Dans le Nouvel Observateur du 2 août 1971, Françoise Kourilsky qui a vu le spectacle, chez Benedetto, au Théâtre des Carmes, le trouve "très juste dans sa démarche" : « Il s’agit d’un spectacle de tréteaux, mobile, léger, qui peut aller partout. Un rideau de fond tiré par les acteurs suffit à indiquer le lieu où se passe l’action et les accessoires sont réduits au minimum. Comme dans le théâtre d’agitation soviétique des années vingt, les acteurs sont en blouse bleue et ils racontent ou revivent, un peu attendrissantes parfois, des scènes de grosse caricature. L’ensemble a beaucoup de clarté et de rigueur, mais on n’échappe pas à un côté "comédiens routiers", du fait de la maladresse de certains acteurs encore inexpérimentés. "Mais, dit Bernard Mounier, directeur de la Maison de la Culture du Havre et metteur en scène de Place Thiers, dans la situation actuelle, ou bien on fait ça ou bien on ne fait rien. Il n’est pas possible de mener à bien un tel travail avec de grands comédiens qui ne formeraient pas un groupe idéologiquement stable."  Il y a une jolie formule dans Place Thiers.
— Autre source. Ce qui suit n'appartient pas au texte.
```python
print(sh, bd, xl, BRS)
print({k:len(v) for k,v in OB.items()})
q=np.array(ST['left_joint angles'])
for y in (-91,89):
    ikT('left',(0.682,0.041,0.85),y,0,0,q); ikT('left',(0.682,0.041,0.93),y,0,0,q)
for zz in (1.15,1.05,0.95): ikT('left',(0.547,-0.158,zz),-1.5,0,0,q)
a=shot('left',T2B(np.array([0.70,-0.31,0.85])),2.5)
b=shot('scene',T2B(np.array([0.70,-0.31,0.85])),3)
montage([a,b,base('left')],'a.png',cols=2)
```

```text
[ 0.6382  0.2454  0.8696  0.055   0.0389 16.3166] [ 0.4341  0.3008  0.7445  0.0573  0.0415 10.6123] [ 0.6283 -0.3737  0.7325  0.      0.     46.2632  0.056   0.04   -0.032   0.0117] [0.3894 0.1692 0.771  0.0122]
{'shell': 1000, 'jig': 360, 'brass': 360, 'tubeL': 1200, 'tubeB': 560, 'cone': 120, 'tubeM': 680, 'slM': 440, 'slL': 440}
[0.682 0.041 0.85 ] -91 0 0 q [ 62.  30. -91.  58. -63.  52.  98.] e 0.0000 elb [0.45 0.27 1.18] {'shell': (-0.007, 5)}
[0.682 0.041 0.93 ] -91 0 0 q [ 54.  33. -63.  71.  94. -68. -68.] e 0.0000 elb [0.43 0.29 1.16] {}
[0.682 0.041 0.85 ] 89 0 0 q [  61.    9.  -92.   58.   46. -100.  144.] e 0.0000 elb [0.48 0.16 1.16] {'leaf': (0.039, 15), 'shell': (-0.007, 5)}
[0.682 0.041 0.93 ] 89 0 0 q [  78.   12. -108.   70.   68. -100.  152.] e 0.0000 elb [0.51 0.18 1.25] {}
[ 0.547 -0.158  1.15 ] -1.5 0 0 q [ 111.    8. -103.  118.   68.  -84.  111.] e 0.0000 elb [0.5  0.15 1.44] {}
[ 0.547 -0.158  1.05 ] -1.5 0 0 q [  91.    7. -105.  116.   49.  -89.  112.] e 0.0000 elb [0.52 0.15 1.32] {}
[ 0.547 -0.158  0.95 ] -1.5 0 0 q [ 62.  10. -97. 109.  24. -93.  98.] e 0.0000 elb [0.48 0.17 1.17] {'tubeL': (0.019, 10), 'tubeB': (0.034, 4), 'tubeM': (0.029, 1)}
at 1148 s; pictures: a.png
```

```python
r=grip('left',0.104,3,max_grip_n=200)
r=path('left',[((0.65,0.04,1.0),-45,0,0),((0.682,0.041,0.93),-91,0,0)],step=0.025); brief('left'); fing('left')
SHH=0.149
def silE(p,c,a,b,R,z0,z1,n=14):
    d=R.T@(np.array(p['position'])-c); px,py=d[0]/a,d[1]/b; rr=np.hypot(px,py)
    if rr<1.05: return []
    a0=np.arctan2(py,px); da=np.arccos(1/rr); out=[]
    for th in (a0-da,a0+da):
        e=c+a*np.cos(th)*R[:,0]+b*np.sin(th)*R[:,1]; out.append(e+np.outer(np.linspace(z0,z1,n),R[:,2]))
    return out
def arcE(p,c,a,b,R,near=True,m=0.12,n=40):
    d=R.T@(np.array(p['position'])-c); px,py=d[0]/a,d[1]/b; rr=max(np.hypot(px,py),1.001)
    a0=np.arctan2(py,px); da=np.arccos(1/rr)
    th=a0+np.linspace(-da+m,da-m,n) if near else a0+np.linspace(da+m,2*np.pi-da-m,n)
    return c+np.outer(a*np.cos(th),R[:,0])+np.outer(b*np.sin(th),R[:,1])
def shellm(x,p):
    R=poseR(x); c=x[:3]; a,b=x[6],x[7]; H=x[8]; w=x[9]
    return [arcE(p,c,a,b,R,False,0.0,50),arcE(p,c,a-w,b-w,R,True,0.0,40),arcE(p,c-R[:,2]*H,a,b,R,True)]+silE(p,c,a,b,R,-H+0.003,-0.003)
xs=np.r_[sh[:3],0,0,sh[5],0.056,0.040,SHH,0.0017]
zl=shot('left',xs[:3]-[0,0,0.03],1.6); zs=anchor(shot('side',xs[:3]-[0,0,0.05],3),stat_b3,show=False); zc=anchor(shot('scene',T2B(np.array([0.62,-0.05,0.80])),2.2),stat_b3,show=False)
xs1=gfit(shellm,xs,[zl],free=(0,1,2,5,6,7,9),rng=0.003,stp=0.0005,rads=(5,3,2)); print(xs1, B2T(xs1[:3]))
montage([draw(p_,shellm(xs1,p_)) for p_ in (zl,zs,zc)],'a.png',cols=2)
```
Elle est prononcée par un bateleur du temps de la Commune et pourrait être aussi bien la devise du Théâtre de la Salamandre :" Des yeux ouverts sur le monde, c’est ça la comédie." »

 Pierre-Jean Oswald publiera successivement trois autres pièces sur la Commune : Commune de Paris d'André Benedetto, en juillet 1971 ; Lycée Thiers, maternelle Jules Ferry de Xavier Pommeret, en mai 1973 ; Le Printemps de la Sociale d'André Fontaine, en mars 1974.